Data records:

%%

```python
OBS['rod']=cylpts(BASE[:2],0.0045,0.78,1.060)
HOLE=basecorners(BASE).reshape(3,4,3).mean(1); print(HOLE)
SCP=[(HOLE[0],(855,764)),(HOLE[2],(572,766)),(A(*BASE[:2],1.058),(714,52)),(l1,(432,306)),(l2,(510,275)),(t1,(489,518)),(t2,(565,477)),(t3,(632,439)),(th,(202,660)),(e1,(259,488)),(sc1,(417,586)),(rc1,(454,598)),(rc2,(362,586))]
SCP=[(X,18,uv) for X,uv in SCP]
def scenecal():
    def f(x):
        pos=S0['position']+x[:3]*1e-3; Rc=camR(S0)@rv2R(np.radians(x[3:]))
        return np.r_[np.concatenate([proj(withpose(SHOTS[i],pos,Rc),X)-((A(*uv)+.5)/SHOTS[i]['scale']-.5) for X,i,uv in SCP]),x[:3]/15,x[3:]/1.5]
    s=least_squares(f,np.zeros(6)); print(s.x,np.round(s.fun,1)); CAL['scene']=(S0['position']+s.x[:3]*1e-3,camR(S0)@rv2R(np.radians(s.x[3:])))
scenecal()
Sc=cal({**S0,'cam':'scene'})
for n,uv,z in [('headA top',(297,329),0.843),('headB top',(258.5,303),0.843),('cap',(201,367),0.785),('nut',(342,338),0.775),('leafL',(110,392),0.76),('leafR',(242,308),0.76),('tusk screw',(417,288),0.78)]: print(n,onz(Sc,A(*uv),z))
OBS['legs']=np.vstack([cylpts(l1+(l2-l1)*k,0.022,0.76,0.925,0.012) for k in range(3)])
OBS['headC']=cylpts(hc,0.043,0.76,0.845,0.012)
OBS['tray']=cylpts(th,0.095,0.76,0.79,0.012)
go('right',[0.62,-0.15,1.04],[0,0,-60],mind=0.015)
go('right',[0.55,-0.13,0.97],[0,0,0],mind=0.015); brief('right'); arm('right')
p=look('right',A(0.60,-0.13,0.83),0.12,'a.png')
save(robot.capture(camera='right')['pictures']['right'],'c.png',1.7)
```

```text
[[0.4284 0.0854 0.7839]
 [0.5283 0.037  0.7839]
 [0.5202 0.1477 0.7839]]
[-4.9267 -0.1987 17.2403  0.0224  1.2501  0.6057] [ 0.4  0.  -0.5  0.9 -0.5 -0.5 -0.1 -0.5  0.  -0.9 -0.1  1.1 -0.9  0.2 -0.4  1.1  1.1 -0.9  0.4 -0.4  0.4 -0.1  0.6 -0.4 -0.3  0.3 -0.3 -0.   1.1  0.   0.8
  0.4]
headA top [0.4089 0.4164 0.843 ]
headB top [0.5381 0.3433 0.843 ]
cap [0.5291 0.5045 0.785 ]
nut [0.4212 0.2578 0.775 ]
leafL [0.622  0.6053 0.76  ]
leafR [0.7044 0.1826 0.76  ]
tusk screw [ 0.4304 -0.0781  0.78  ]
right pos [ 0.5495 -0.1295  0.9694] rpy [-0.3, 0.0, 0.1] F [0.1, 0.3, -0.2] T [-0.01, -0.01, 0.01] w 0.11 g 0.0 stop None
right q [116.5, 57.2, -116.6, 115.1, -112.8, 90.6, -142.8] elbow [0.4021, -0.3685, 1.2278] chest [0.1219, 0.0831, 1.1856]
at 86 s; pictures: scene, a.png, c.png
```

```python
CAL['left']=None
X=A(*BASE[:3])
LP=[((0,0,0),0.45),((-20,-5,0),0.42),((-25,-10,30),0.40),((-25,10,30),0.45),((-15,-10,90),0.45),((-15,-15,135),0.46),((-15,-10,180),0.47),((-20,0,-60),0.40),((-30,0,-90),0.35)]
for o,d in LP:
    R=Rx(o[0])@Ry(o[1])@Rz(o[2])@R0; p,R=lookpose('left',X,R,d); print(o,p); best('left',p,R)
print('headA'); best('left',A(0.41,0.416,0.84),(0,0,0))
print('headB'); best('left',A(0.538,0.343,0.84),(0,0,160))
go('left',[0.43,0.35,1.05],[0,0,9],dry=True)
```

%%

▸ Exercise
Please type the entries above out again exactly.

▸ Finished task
```python
OBS['rod']=cylpts(BASE[:2],0.0045,0.78,1.060)
HOLE=basecorners(BASE).reshape(3,4,3).mean(1); print(HOLE)
SCP=[(HOLE[0],(855,764)),(HOLE[2],(572,766)),(A(*BASE[:2],1.058),(714,52)),(l1,(432,306)),(l2,(510,275)),(t1,(489,518)),(t2,(565,477)),(t3,(632,439)),(th,(202,660)),(e1,(259,488)),(sc1,(417,586)),(rc1,(454,598)),(rc2,(362,586))]
SCP=[(X,18,uv) for X,uv in SCP]
def scenecal():
    def f(x):
        pos=S0['position']+x[:3]*1e-3; Rc=camR(S0)@rv2R(np.radians(x[3:]))
        return np.r_[np.concatenate([proj(withpose(SHOTS[i],pos,Rc),X)-((A(*uv)+.5)/SHOTS[i]['scale']-.5) for X,i,uv in SCP]),x[:3]/15,x[3:]/1.5]
    s=least_squares(f,np.zeros(6)); print(s.x,np.round(s.fun,1)); CAL['scene']=(S0['position']+s.x[:3]*1e-3,camR(S0)@rv2R(np.radians(s.x[3:])))
scenecal()
Sc=cal({**S0,'cam':'scene'})
for n,uv,z in [('headA top',(297,329),0.843),('headB top',(258.5,303),0.843),('cap',(201,367),0.785),('nut',(342,338),0.775),('leafL',(110,392),0.76),('leafR',(242,308),0.76),('tusk screw',(417,288),0.78)]: print(n,onz(Sc,A(*uv),z))
OBS['legs']=np.vstack([cylpts(l1+(l2-l1)*k,0.022,0.76,0.925,0.012) for k in range(3)])
OBS['headC']=cylpts(hc,0.043,0.76,0.845,0.012)
OBS['tray']=cylpts(th,0.095,0.76,0.79,0.012)
go('right',[0.62,-0.15,1.04],[0,0,-60],mind=0.015)
go('right',[0.55,-0.13,0.97],[0,0,0],mind=0.015); brief('right'); arm('right')
p=look('right',A(0.60,-0.13,0.83),0.12,'a.png')
save(robot.capture(camera='right')['pictures']['right'],'c.png',1.7)
```

```text
[[0.4284 0.0854 0.7839]
 [0.5283 0.037  0.7839]
 [0.5202 0.1477 0.7839]]
[-4.9267 -0.1987 17.2403  0.0224  1.2501  0.6057] [ 0.4  0.  -0.5  0.9 -0.5 -0.5 -0.1 -0.5  0.  -0.9 -0.1  1.1 -0.9  0.2 -0.4  1.1  1.1 -0.9  0.4 -0.4  0.4 -0.1  0.6 -0.4 -0.3  0.3 -0.3 -0.   1.1  0.   0.8
  0.4]
headA top [0.4089 0.4164 0.843 ]
headB top [0.5381 0.3433 0.843 ]
cap [0.5291 0.5045 0.785 ]
nut [0.4212 0.2578 0.775 ]
leafL [0.622  0.6053 0.76  ]
leafR [0.7044 0.1826 0.76  ]
tusk screw [ 0.4304 -0.0781  0.78  ]
right pos [ 0.5495 -0.1295  0.9694] rpy [-0.3, 0.0, 0.1] F [0.1, 0.3, -0.2] T [-0.01, -0.01, 0.01] w 0.11 g 0.0 stop None
right q [116.5, 57.2, -116.6, 115.1, -112.8, 90.6, -142.8] elbow [0.4021, -0.3685, 1.2278] chest [0.1219, 0.0831, 1.1856]
at 86 s; pictures: scene, a.png, c.png
```

```python
CAL['left']=None
X=A(*BASE[:3])
LP=[((0,0,0),0.45),((-20,-5,0),0.42),((-25,-10,30),0.40),((-25,10,30),0.45),((-15,-10,90),0.45),((-15,-15,135),0.46),((-15,-10,180),0.47),((-20,0,-60),0.40),((-30,0,-90),0.35)]
for o,d in LP:
    R=Rx(o[0])@Ry(o[1])@Rz(o[2])@R0; p,R=lookpose('left',X,R,d); print(o,p); best('left',p,R)
print('headA'); best('left',A(0.41,0.416,0.84),(0,0,0))
print('headB'); best('left',A(0.538,0.343,0.84),(0,0,160))
go('left',[0.43,0.35,1.05],[0,0,9],dry=True)
```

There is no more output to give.